I should probably have been clearer: the reason classes are often scheduled at the same time is because it’s impossible not to. You have some amount of staff, each of whom have to teach some amount of lower level and/or elective classes, and then you have a couple hundred students each of whom pick 5-7 (or whatever it is, I haven’t read the books recently) electives in whatever combination most appeals to them. The chances of not having a collision anywhere in the whole timetable are pretty damn low. Non-magical schools deal with collisions by forcing students with unpopular combinations to change one of their options (which is what my school did), or by offering a an extra class during lunch or outside regular school hours (which I’ve heard of other schools doing)

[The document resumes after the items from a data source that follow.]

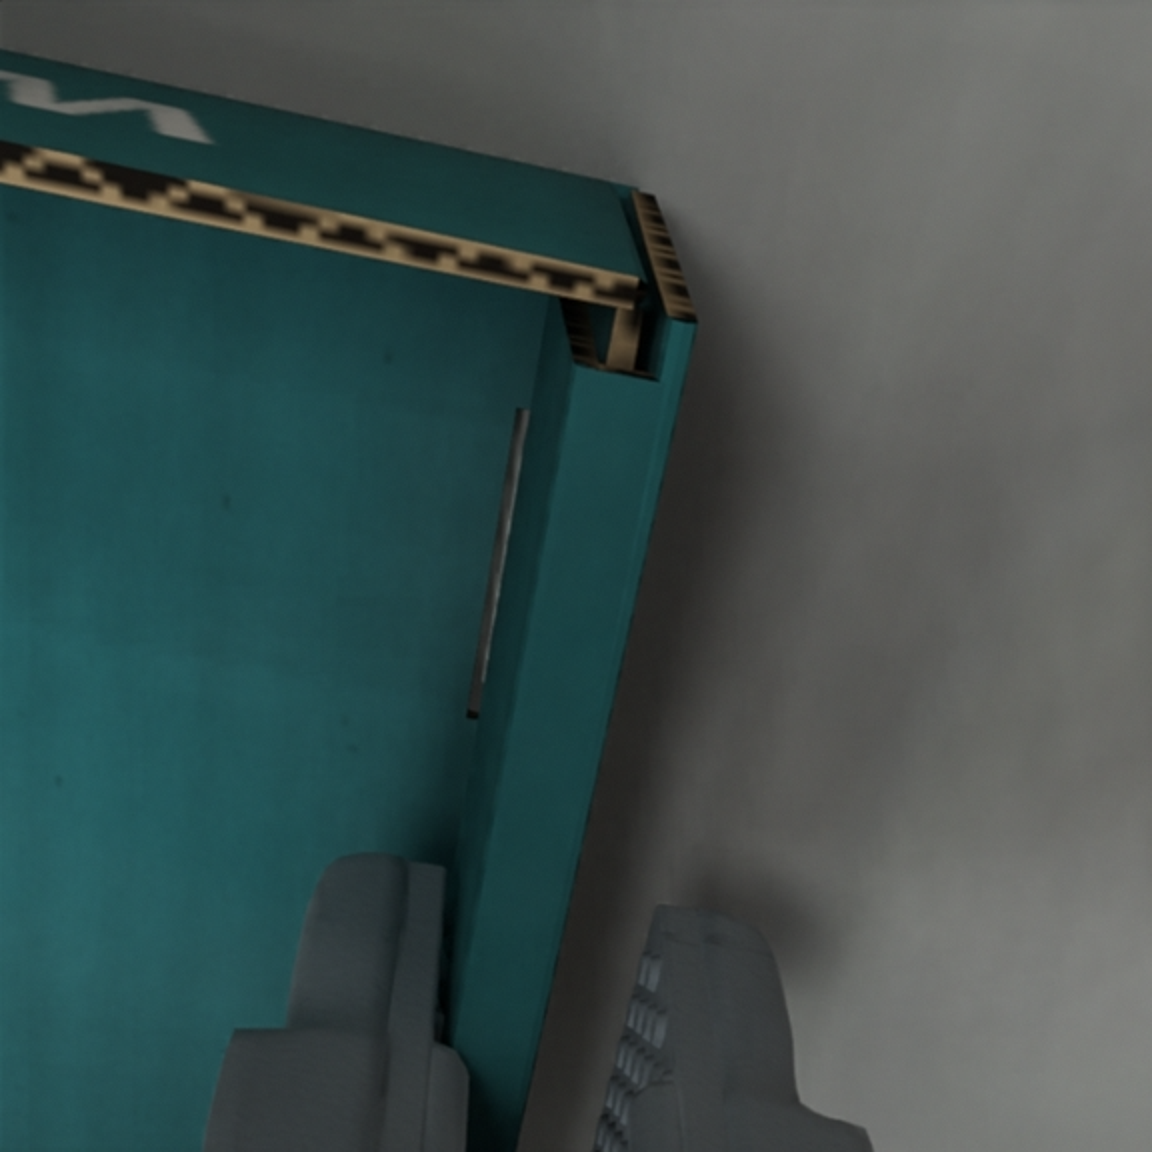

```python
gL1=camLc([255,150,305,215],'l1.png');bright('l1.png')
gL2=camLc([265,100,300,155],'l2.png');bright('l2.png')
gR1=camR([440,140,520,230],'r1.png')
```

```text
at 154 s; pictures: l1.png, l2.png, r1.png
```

And house elves. There are almost certainly spirits of intellect they could summon too! If not, they have had time to do plenty of selective breeding on their chattel. That said… HP wizard authorities are really thick when it comes to these things.
It’s not that weird. School timetabling is hard (probably NP-hard, since the best way to do it by computer is stimulated annealing followed by human tweaks. In reality it’s pretty much always done entirely by hand), and it’s normal in regular schools for uncommon elective pairs (for example, computing and art) to be scheduled at the same time.